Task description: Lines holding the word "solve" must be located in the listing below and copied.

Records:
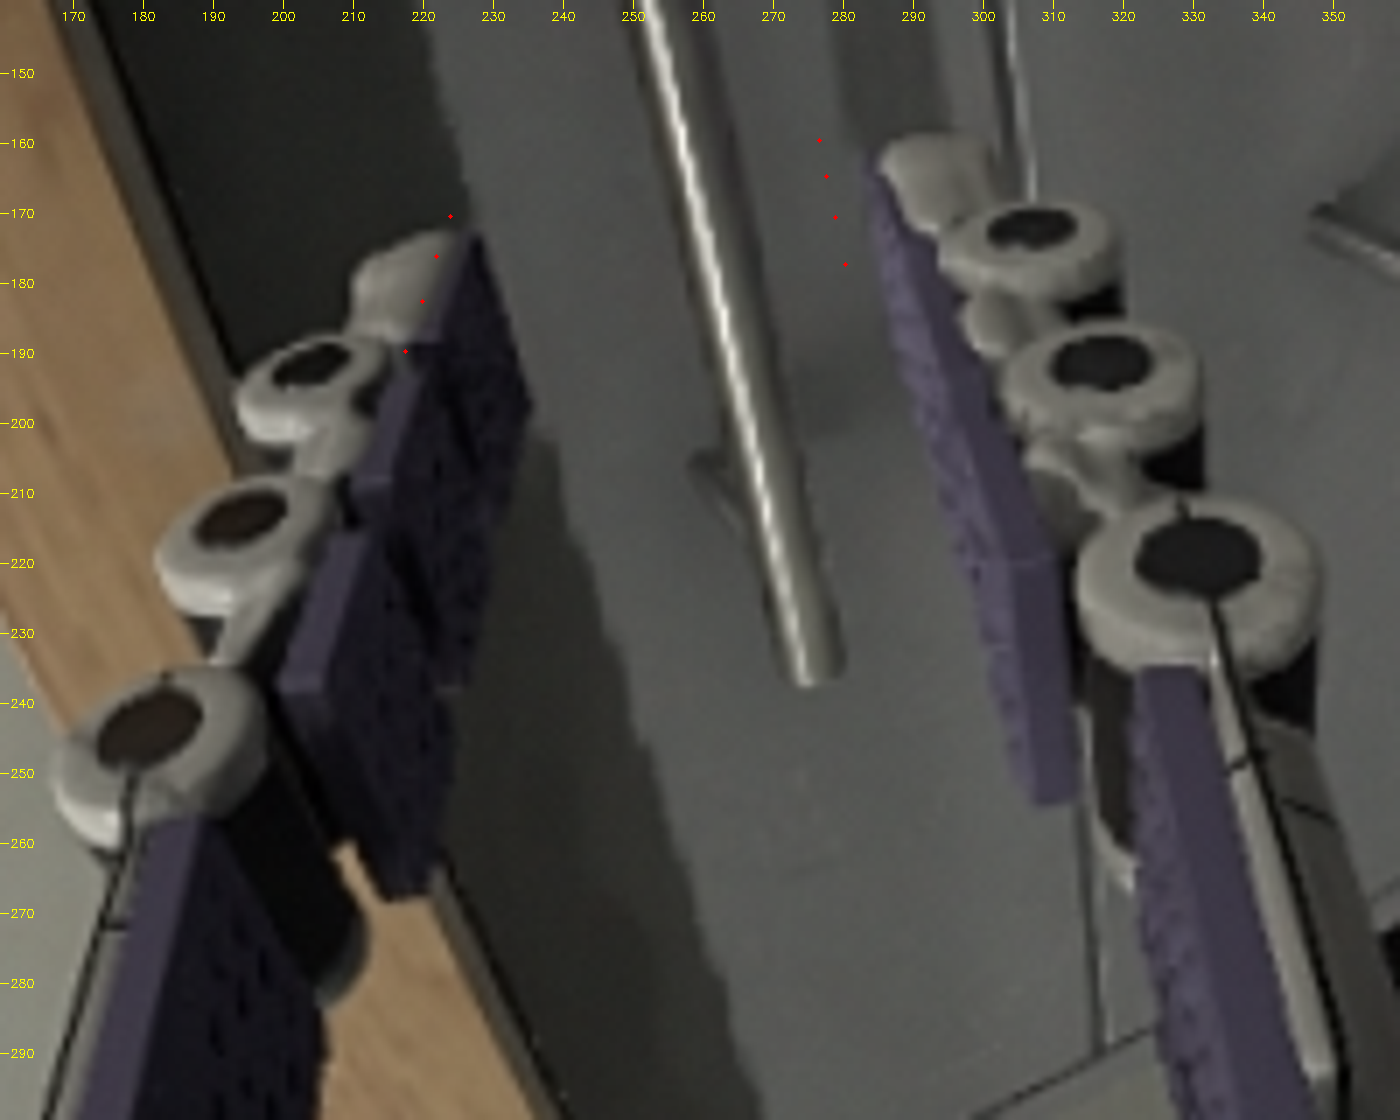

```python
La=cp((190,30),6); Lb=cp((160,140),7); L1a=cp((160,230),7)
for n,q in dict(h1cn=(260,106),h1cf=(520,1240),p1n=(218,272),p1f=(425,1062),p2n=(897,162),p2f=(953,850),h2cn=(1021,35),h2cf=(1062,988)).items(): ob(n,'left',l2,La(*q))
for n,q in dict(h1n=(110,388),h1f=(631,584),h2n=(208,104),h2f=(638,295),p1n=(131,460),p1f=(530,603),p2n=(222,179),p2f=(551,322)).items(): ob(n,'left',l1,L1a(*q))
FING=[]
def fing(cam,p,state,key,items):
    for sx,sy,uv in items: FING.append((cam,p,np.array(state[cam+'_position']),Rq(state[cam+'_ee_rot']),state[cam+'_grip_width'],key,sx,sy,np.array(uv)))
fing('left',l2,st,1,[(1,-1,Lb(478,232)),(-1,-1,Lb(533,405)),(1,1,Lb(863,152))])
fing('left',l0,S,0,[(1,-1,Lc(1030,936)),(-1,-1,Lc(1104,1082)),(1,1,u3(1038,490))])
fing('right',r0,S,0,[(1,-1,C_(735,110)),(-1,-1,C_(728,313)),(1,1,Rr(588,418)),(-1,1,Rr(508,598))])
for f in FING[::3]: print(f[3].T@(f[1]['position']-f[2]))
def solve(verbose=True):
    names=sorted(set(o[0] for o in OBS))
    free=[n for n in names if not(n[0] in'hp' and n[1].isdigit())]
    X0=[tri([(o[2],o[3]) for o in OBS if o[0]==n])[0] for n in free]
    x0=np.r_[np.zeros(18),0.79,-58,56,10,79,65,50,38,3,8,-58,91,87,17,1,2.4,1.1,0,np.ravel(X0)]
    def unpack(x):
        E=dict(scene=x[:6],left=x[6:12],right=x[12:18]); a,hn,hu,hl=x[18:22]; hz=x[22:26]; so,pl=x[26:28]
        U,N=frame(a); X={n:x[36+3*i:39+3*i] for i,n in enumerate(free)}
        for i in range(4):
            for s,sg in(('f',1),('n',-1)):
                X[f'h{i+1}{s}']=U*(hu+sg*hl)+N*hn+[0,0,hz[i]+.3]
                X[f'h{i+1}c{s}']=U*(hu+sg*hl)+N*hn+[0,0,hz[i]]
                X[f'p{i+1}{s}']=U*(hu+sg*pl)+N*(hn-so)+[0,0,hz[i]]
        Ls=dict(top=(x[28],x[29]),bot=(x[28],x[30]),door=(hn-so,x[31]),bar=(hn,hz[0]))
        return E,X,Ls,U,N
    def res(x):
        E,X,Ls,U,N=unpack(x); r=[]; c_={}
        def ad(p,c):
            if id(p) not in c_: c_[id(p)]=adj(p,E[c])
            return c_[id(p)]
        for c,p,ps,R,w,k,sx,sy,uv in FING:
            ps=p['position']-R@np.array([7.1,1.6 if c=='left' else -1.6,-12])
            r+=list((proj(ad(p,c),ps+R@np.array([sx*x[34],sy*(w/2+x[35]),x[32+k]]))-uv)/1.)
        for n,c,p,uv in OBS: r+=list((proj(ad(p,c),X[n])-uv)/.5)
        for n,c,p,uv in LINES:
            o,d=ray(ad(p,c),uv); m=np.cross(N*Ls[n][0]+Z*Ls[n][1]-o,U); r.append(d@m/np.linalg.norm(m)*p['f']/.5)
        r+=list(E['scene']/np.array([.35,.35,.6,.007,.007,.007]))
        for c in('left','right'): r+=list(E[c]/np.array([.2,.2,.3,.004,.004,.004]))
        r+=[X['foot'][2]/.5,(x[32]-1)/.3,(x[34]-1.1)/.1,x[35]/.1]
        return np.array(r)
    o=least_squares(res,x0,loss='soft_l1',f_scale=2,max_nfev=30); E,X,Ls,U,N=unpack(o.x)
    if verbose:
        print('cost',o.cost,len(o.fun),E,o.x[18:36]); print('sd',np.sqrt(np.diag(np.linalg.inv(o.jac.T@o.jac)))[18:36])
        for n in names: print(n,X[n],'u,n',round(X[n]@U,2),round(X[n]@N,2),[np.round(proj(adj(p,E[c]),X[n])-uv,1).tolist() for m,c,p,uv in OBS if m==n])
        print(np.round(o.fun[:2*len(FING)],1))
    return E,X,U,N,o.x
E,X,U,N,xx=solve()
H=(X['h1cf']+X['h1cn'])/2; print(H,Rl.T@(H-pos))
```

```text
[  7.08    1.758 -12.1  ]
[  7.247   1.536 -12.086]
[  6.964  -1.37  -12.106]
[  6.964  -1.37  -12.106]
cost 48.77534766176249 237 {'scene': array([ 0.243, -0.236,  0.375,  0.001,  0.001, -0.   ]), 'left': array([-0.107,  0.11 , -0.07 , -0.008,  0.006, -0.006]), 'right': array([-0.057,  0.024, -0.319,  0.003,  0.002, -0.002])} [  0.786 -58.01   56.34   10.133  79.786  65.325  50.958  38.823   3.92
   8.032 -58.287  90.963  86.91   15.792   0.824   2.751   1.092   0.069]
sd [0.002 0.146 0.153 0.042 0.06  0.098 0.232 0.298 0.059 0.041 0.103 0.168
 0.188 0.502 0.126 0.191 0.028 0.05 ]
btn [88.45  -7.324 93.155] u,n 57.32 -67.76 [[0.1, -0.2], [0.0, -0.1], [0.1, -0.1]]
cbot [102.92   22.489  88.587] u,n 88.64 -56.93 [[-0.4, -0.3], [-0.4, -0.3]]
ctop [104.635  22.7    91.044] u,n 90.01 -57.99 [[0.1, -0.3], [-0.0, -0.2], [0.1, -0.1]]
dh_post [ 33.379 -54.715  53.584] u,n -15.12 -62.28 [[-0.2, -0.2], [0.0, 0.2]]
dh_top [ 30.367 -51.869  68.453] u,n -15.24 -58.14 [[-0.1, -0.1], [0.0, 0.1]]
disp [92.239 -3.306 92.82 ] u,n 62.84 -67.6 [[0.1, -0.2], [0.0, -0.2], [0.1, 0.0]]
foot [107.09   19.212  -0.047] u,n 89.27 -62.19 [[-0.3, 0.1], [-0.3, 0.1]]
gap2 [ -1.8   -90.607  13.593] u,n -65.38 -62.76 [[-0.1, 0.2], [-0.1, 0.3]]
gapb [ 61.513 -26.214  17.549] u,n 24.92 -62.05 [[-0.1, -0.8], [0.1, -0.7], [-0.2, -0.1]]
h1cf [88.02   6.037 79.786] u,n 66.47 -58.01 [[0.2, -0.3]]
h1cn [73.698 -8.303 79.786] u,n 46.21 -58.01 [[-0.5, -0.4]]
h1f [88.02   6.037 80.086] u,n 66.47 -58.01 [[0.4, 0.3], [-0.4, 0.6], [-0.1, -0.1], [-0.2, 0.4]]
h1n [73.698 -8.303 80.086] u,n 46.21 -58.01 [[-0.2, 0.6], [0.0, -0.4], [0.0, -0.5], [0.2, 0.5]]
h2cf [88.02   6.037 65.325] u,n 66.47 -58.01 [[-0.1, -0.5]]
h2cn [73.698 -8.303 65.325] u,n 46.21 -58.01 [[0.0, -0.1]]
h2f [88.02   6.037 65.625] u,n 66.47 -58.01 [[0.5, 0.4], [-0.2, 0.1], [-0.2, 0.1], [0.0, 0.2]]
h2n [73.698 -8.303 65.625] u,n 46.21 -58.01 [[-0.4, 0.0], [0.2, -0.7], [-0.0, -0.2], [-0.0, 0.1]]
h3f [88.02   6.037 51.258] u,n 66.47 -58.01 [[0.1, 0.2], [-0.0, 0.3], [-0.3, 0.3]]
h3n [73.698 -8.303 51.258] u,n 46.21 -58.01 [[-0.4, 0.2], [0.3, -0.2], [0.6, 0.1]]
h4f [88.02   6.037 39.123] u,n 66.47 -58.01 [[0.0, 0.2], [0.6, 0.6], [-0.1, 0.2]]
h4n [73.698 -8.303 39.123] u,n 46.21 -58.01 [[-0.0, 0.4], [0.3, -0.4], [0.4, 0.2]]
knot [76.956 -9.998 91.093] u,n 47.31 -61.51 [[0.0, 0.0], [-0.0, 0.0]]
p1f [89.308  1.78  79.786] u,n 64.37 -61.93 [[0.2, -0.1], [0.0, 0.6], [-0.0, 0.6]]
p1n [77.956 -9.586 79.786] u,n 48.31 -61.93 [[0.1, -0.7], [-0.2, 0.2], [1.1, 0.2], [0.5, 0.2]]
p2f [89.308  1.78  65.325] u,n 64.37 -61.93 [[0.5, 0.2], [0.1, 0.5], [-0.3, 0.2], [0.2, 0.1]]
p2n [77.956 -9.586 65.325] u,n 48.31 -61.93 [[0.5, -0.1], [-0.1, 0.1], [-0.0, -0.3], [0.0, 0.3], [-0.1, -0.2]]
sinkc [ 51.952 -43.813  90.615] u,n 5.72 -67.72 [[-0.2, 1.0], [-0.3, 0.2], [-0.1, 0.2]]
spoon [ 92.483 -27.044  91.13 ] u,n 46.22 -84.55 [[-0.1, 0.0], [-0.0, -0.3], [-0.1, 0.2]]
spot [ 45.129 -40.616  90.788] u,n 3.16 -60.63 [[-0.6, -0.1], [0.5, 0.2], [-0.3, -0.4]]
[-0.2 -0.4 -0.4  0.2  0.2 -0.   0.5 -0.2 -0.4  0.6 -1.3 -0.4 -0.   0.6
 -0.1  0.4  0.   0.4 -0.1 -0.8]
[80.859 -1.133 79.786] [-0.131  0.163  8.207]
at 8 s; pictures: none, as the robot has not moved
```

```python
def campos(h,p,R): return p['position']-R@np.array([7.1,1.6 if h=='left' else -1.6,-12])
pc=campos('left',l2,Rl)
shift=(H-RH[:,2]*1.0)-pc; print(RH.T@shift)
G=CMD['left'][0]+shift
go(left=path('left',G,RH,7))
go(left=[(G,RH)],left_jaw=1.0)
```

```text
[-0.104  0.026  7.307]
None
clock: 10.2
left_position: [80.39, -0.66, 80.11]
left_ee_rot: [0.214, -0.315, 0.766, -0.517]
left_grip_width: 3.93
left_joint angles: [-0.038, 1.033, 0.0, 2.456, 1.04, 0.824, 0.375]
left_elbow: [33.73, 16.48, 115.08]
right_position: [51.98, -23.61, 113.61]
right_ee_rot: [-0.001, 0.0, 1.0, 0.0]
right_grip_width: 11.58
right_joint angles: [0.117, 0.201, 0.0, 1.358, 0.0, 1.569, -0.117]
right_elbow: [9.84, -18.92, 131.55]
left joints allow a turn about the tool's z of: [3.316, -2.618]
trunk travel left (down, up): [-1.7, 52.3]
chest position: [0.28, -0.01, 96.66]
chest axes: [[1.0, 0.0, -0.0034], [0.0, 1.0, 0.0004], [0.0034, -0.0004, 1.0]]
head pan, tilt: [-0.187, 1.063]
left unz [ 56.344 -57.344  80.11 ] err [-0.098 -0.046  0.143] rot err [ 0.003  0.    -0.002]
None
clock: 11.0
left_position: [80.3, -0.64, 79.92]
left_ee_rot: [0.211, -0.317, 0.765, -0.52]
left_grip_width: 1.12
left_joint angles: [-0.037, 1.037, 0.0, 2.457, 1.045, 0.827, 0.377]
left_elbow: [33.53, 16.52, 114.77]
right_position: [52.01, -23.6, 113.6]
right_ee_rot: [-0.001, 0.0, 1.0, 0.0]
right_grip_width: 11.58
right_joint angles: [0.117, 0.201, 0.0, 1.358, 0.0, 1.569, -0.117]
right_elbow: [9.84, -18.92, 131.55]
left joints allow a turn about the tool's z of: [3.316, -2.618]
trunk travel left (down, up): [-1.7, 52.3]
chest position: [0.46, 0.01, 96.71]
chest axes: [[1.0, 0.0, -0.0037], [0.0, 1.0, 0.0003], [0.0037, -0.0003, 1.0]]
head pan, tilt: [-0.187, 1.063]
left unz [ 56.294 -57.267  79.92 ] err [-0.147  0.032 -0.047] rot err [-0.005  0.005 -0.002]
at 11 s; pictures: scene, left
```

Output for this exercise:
def solve(verbose=True):
E,X,U,N,xx=solve()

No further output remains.